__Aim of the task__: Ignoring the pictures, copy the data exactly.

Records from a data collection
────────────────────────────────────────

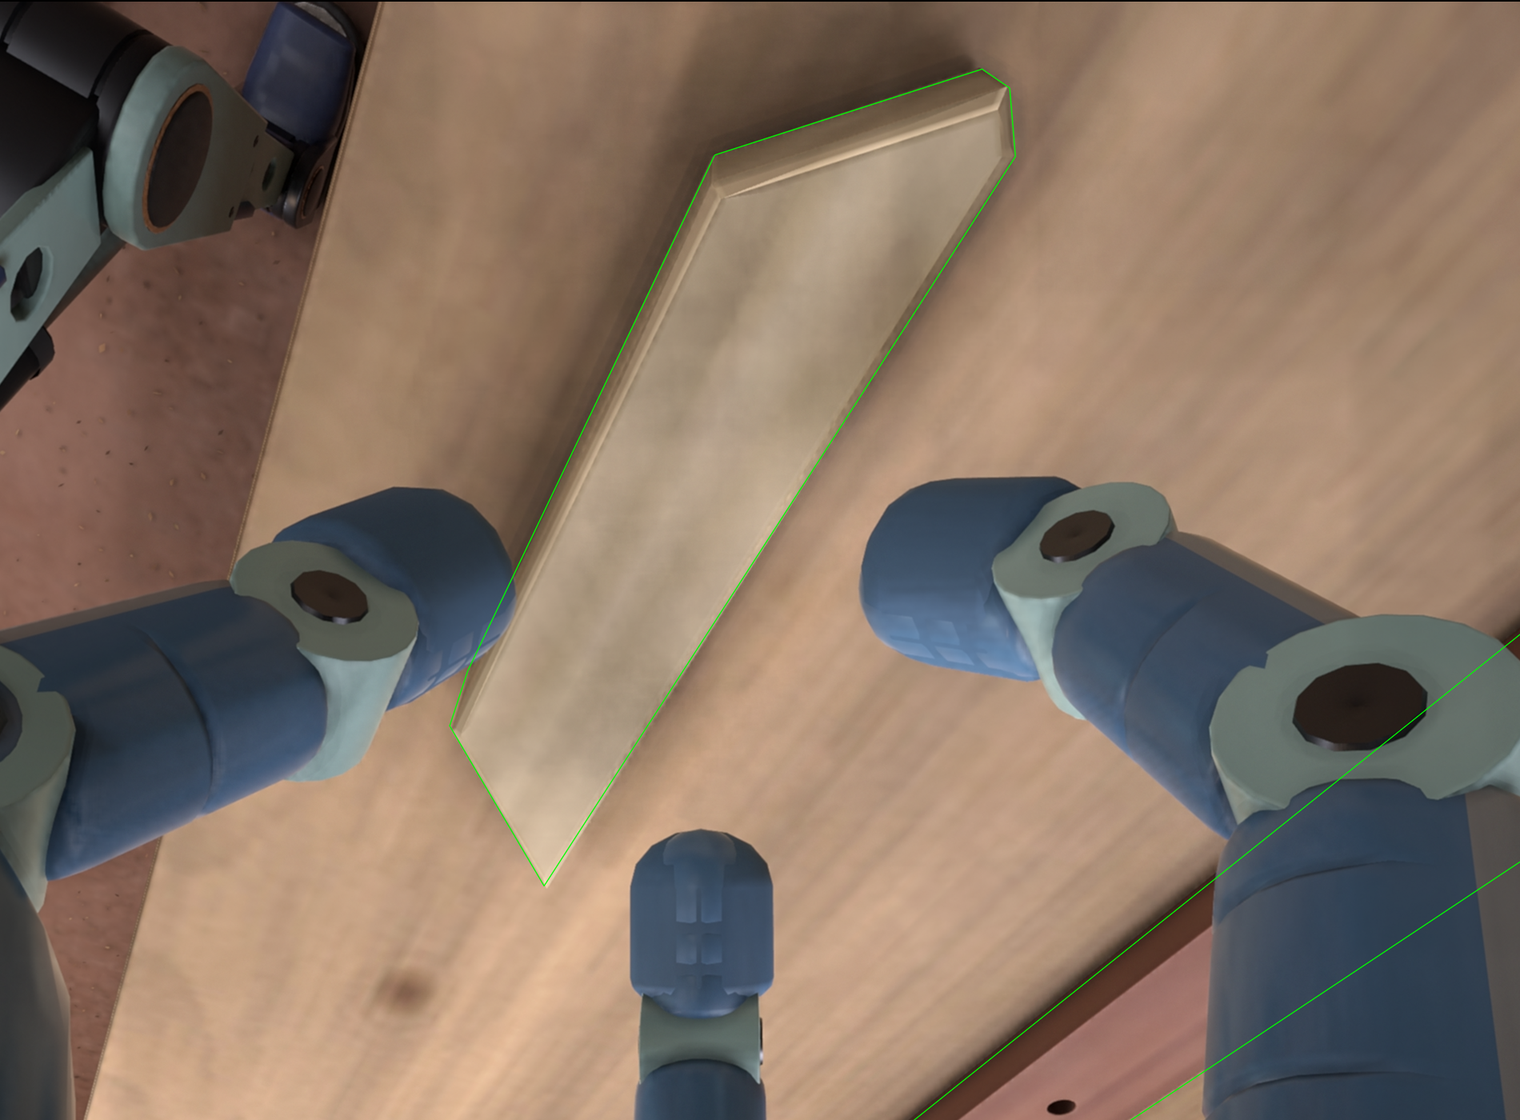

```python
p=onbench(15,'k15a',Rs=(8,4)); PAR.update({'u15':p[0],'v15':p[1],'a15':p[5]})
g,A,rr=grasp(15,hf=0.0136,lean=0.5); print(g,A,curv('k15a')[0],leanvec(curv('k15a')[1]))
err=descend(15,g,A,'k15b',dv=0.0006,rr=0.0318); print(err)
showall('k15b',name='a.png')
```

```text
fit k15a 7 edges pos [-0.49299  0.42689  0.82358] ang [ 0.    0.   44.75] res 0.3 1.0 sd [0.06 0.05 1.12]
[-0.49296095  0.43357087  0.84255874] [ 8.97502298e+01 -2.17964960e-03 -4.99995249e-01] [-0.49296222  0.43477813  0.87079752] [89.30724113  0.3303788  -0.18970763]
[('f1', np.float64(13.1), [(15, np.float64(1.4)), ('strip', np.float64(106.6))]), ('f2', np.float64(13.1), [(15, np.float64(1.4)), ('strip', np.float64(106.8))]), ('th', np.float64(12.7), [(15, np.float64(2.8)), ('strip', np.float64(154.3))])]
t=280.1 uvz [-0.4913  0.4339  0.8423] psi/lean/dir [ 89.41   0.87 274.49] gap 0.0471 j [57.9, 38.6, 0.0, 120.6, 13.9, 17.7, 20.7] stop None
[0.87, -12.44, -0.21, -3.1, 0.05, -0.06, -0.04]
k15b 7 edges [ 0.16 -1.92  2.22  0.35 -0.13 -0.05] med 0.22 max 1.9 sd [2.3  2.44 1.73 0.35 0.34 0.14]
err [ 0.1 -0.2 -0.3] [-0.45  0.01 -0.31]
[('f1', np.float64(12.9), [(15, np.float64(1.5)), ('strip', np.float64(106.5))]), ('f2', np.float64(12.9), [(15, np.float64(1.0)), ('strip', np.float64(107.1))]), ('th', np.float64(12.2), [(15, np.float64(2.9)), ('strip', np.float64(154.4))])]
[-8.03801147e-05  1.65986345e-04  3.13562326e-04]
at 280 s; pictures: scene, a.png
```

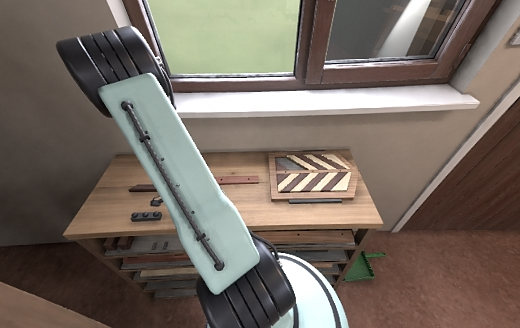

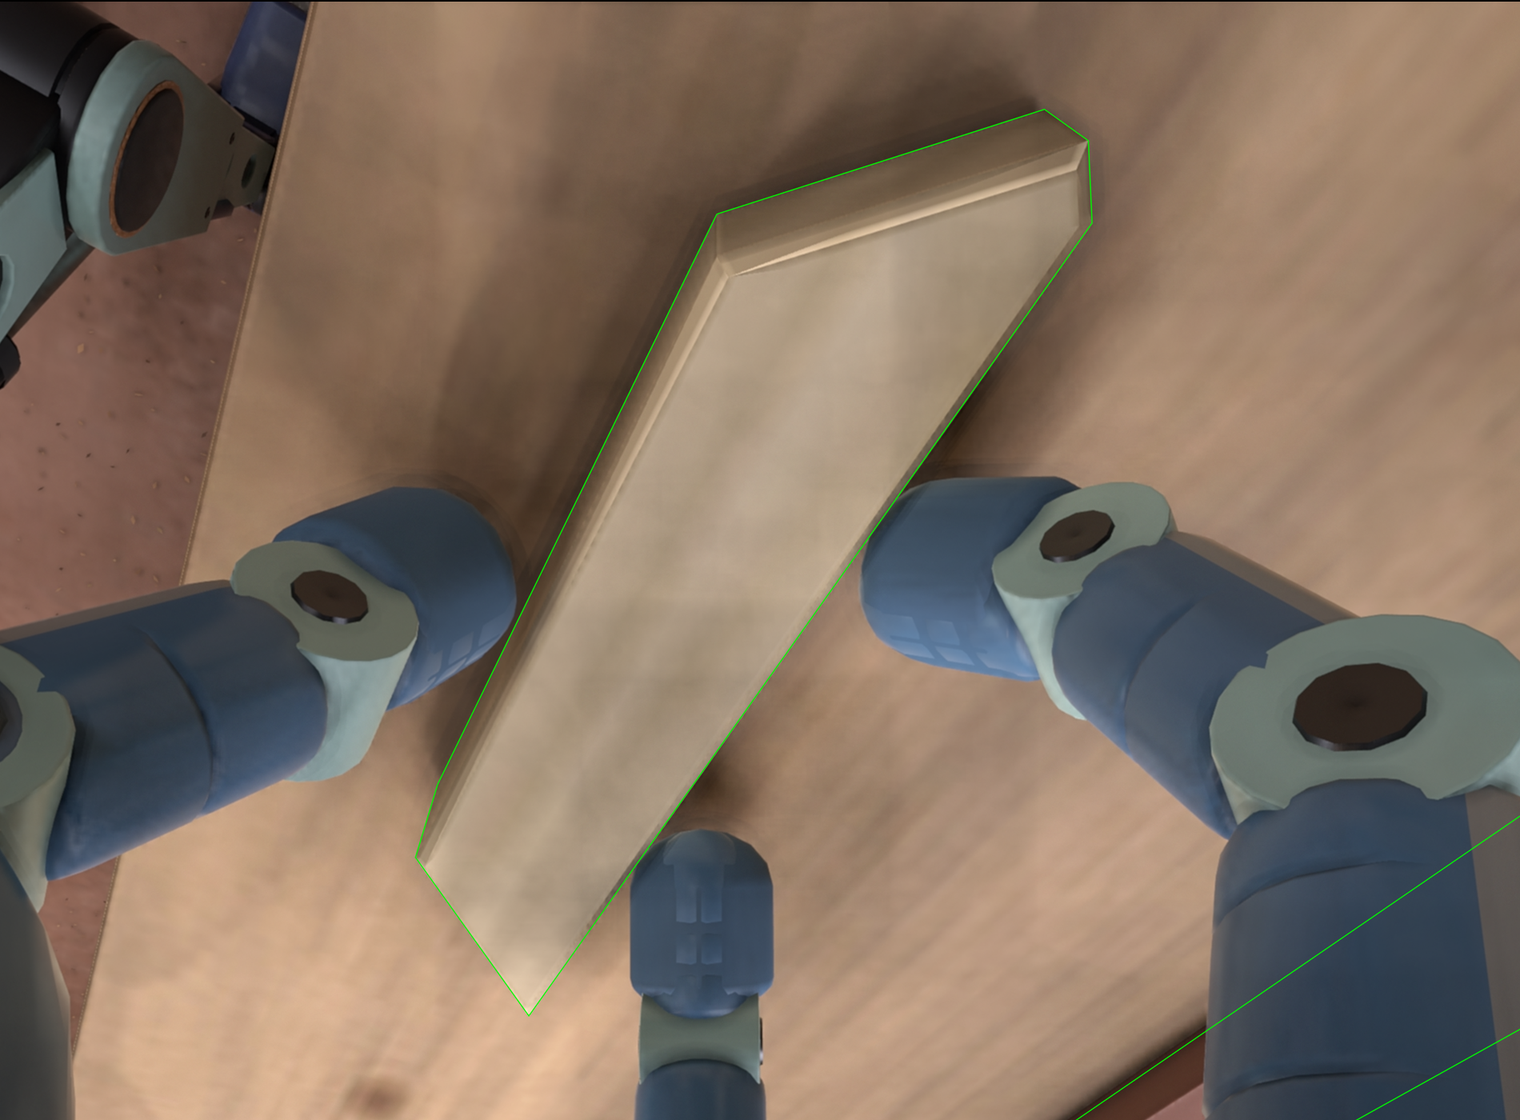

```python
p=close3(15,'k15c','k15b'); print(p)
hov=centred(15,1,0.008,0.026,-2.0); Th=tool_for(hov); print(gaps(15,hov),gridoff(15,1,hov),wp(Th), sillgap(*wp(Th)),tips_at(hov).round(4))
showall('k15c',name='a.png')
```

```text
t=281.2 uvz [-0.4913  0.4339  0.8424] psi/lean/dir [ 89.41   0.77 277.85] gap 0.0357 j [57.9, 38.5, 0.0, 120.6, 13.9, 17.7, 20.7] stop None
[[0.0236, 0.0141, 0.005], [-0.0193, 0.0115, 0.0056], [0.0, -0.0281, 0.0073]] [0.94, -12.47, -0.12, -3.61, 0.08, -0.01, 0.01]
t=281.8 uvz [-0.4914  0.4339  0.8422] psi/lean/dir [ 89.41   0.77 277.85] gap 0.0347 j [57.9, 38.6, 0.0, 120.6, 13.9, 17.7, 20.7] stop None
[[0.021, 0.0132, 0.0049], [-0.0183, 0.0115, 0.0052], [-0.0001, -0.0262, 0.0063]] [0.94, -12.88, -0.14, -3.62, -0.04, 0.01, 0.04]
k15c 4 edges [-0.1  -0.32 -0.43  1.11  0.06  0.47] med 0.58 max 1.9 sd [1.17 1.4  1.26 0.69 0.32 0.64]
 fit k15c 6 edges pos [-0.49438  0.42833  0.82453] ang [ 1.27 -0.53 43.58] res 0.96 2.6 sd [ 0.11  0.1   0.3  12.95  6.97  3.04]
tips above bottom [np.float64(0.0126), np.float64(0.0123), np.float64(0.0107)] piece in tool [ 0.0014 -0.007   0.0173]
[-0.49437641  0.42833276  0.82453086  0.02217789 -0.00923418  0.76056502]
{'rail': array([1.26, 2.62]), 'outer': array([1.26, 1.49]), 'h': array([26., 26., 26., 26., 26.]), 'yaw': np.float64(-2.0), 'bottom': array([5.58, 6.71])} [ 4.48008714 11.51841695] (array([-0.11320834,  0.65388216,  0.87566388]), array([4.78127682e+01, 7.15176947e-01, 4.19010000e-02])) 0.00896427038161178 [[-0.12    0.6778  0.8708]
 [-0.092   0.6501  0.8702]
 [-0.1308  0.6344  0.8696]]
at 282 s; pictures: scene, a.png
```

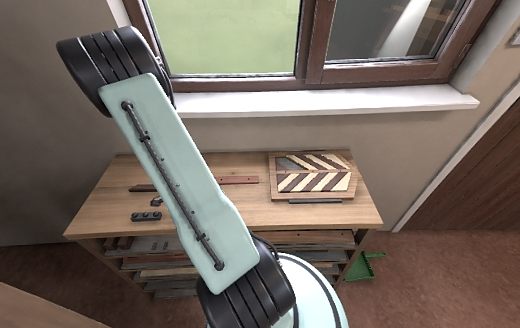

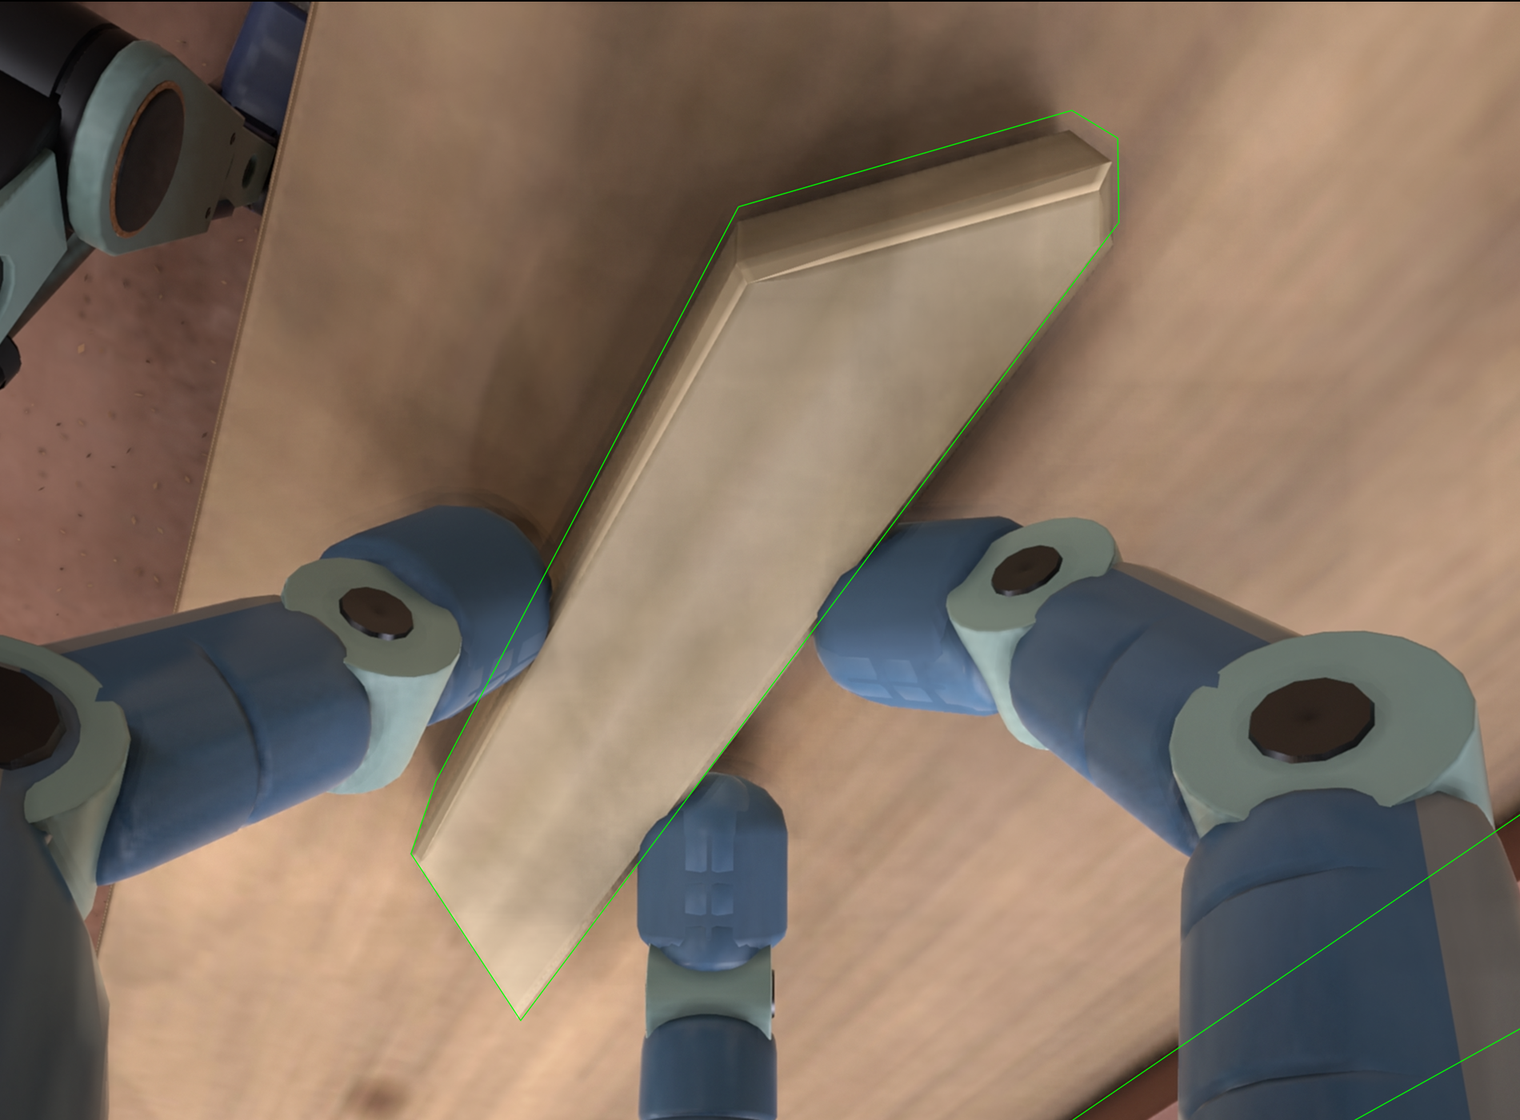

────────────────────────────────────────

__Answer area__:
```python
p=onbench(15,'k15a',Rs=(8,4)); PAR.update({'u15':p[0],'v15':p[1],'a15':p[5]})
g,A,rr=grasp(15,hf=0.0136,lean=0.5); print(g,A,curv('k15a')[0],leanvec(curv('k15a')[1]))
err=descend(15,g,A,'k15b',dv=0.0006,rr=0.0318); print(err)
showall('k15b',name='a.png')
```

```text
fit k15a 7 edges pos [-0.49299  0.42689  0.82358] ang [ 0.    0.   44.75] res 0.3 1.0 sd [0.06 0.05 1.12]
[-0.49296095  0.43357087  0.84255874] [ 8.97502298e+01 -2.17964960e-03 -4.99995249e-01] [-0.49296222  0.43477813  0.87079752] [89.30724113  0.3303788  -0.18970763]
[('f1', np.float64(13.1), [(15, np.float64(1.4)), ('strip', np.float64(106.6))]), ('f2', np.float64(13.1), [(15, np.float64(1.4)), ('strip', np.float64(106.8))]), ('th', np.float64(12.7), [(15, np.float64(2.8)), ('strip', np.float64(154.3))])]
t=280.1 uvz [-0.4913  0.4339  0.8423] psi/lean/dir [ 89.41   0.87 274.49] gap 0.0471 j [57.9, 38.6, 0.0, 120.6, 13.9, 17.7, 20.7] stop None
[0.87, -12.44, -0.21, -3.1, 0.05, -0.06, -0.04]
k15b 7 edges [ 0.16 -1.92  2.22  0.35 -0.13 -0.05] med 0.22 max 1.9 sd [2.3  2.44 1.73 0.35 0.34 0.14]
err [ 0.1 -0.2 -0.3] [-0.45  0.01 -0.31]
[('f1', np.float64(12.9), [(15, np.float64(1.5)), ('strip', np.float64(106.5))]), ('f2', np.float64(12.9), [(15, np.float64(1.0)), ('strip', np.float64(107.1))]), ('th', np.float64(12.2), [(15, np.float64(2.9)), ('strip', np.float64(154.4))])]
[-8.03801147e-05  1.65986345e-04  3.13562326e-04]
at 280 s; pictures: scene, a.png
```



```python
p=close3(15,'k15c','k15b'); print(p)
hov=centred(15,1,0.008,0.026,-2.0); Th=tool_for(hov); print(gaps(15,hov),gridoff(15,1,hov),wp(Th), sillgap(*wp(Th)),tips_at(hov).round(4))
showall('k15c',name='a.png')
```

```text
t=281.2 uvz [-0.4913  0.4339  0.8424] psi/lean/dir [ 89.41   0.77 277.85] gap 0.0357 j [57.9, 38.5, 0.0, 120.6, 13.9, 17.7, 20.7] stop None
[[0.0236, 0.0141, 0.005], [-0.0193, 0.0115, 0.0056], [0.0, -0.0281, 0.0073]] [0.94, -12.47, -0.12, -3.61, 0.08, -0.01, 0.01]
t=281.8 uvz [-0.4914  0.4339  0.8422] psi/lean/dir [ 89.41   0.77 277.85] gap 0.0347 j [57.9, 38.6, 0.0, 120.6, 13.9, 17.7, 20.7] stop None
[[0.021, 0.0132, 0.0049], [-0.0183, 0.0115, 0.0052], [-0.0001, -0.0262, 0.0063]] [0.94, -12.88, -0.14, -3.62, -0.04, 0.01, 0.04]
k15c 4 edges [-0.1  -0.32 -0.43  1.11  0.06  0.47] med 0.58 max 1.9 sd [1.17 1.4  1.26 0.69 0.32 0.64]
 fit k15c 6 edges pos [-0.49438  0.42833  0.82453] ang [ 1.27 -0.53 43.58] res 0.96 2.6 sd [ 0.11  0.1   0.3  12.95  6.97  3.04]
tips above bottom [np.float64(0.0126), np.float64(0.0123), np.float64(0.0107)] piece in tool [ 0.0014 -0.007   0.0173]
[-0.49437641  0.42833276  0.82453086  0.02217789 -0.00923418  0.76056502]
{'rail': array([1.26, 2.62]), 'outer': array([1.26, 1.49]), 'h': array([26., 26., 26., 26., 26.]), 'yaw': np.float64(-2.0), 'bottom': array([5.58, 6.71])} [ 4.48008714 11.51841695] (array([-0.11320834,  0.65388216,  0.87566388]), array([4.78127682e+01, 7.15176947e-01, 4.19010000e-02])) 0.00896427038161178 [[-0.12    0.6778  0.8708]
 [-0.092   0.6501  0.8702]
 [-0.1308  0.6344  0.8696]]
at 282 s; pictures: scene, a.png
```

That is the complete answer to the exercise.